Crimea y Rusia se unen a la búlgara. Es difícil sacar otra lectura del referéndum celebrado el 16 de marzo, en el que, con una participación superior al 80% del electorado, un 96,6% de los votantes de la península optaron por escindirse de Ucrania y pasar a formar parte de Rusia. La cuestión ahora es si Vladimir Putin se contentará con la península o extenderá sus reivindicaciones territoriales hacia el este de Ucrania, o incluso a Moldavia.
Aunque el dominio ruso de Crimea es un hecho consumado, la legitimidad del referéndum deja que desear. Faltaban observadores internacionales y sobraban los 20.000 soldados sin identificar que ocupan la península. Tanto al gobierno de Kiev como el Mejlis tártaro exigieron boicotear de la consulta. Las propias preguntas estaban sesgadas, planteando una elección entre la unión con Rusia o el retorno a la Crimea casi independiente de 1992, pero no la autonomía que garantiza la actual Constitución ucraniana. Incluso la justificación de la secesión, apelando al precedente de Kosovo, hace agua: en el pasado, Rusia se opuso a su independencia de Serbia.
La Unión Europea y Estados Unidos han declarado la consulta ilegal e ilegítima. EE UU ha publicado una lista negra de oficiales ucranianos y rusos a los que les estará denegado el acceso al país, e impuesto las sanciones más duras desde el final de la guerra fría. Pero la posibilidad de que logren su propósito es mínima. Incluso los halcones de la política exterior estadounidense descartan una intervención militar, proponiendo aumentar la asistencia económica a una Ucrania al borde de la bancarrota. Pero este apoyo no es fácil de vender a un público americano cada vez menos intervencionista, ni a una Europa obsesionada con recortar el gasto público. Tampoco impedirá que Putin ocupe el este del país si se lo propone, y tanto las recientes protestas en Donetsk como las maniobras militares rusas auguran una posible escalada del conflicto.

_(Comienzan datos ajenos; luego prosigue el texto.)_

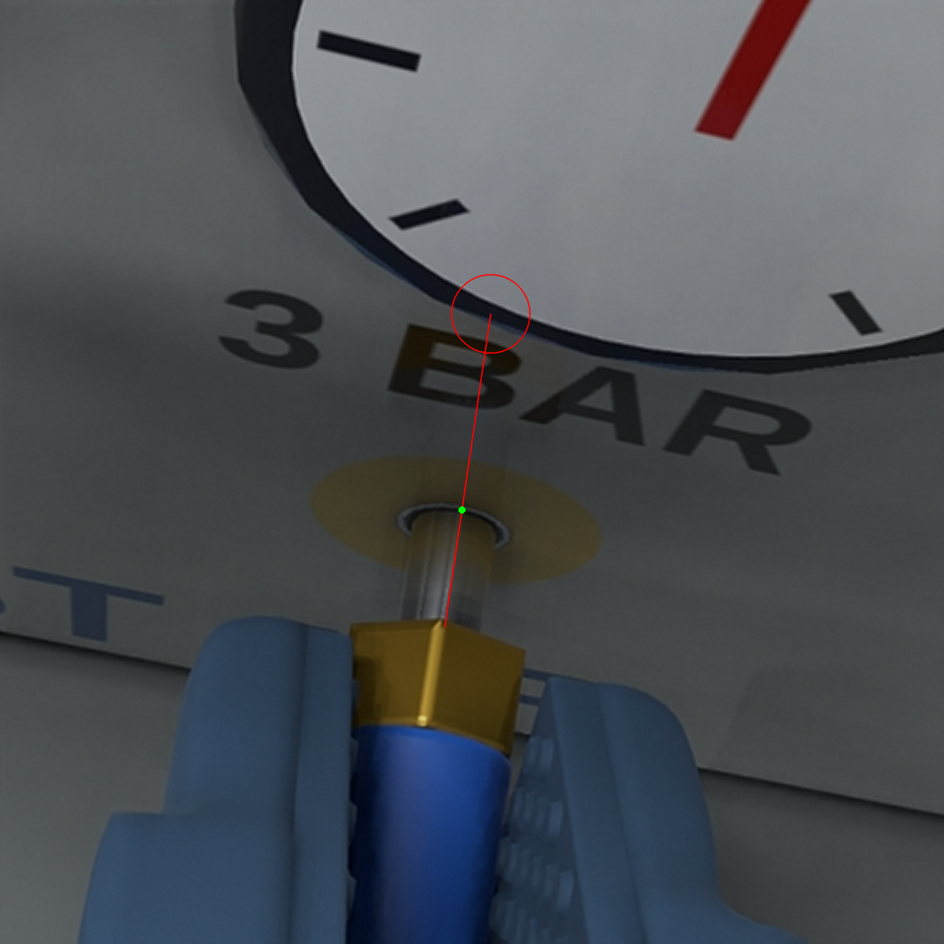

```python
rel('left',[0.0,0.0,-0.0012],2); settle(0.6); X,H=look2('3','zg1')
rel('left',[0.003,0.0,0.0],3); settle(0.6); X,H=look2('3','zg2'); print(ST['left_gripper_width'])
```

El este de Ucrania no es el único posible punto de fricción. Si Rusia reafirma su influencia en el este de Europa, Moldavia podría convertirse en el siguiente dominó. El pequeño país, aplastado entre Rumania y Ucrania, se mantiene dividido desde el final de la guerra fría. El gobierno de Chisinau desea estrechar lazos con la UE, al tiempo que existe un movimiento a favor de la unión con Rumania. Pero al este del río Dniester, la república de Transnistria persiste como último baluarte de la Unión Soviética, ondeando la hoz y el martillo, vigilado por la KGB, y acogiendo a 1.500 soldados rusos. La minoría rusa en la región mantiene su autonomía cultivando lazos con Moscú. Transnistria es para Moldavia lo que Crimea para Ucrania u Osetia del sur para Georgia.
En Occidente cunde la alarma. Son legión los analistas que presentan a Putin como un cruce entre Stalin, Pedro el Grande y Hitler, volcado en recomponer el Imperio ruso con una política de minorías inspirada en la que empleó el Tercer Reich en Austria y Checoslovaquia. Aunque los paralelismos son inquietantes, es improbable que Rusia extienda sus ambiciones a países del antiguo Pacto de Varsovia integrados en la OTAN. La comparación con el nazismo supone invocar la ley de Goodwin y con ello arrojar todo rigor analítico por la borda.
El público ruso, a diferencia de los dirigentes occidentales, ve los movimientos de Putin como acciones defensivas. George Kennan observó en 1947 que Moscú tiene una inquietud perenne con sus fronteras, inmensas y con frecuencia hostiles. La historia de Rusia desde el colapso de la Unión Soviética es la de un país cercado a marchas forzadas por la OTAN, y Ucrania es la joya en la corona del antiguo Imperio ruso. Disputando su control a Bruselas, Putin es tanto un imperialista como un animal acorralado, reivindicando un área de influencia sin la cual Rusia perdería su estatus como potencia en Europa. Mal que le pese a Bruselas y Washington, ni siquiera la oposición rusa ha criticado la intervención militar.
No se trata de defender la invasión rusa, sino de contextualizarla. Consideraciones de este tipo no figuraban en los cálculos de la UE y EE UU cuando apoyaron sin reparos las protestas del Euromaidan. El resultado es una política exterior imprudente. Lo que sorprende en este episodio no es la brutalidad con que ha respondido Putin, sino la incompetencia de una diplomacia occidental que en ningún momento contempló esta posibilidad.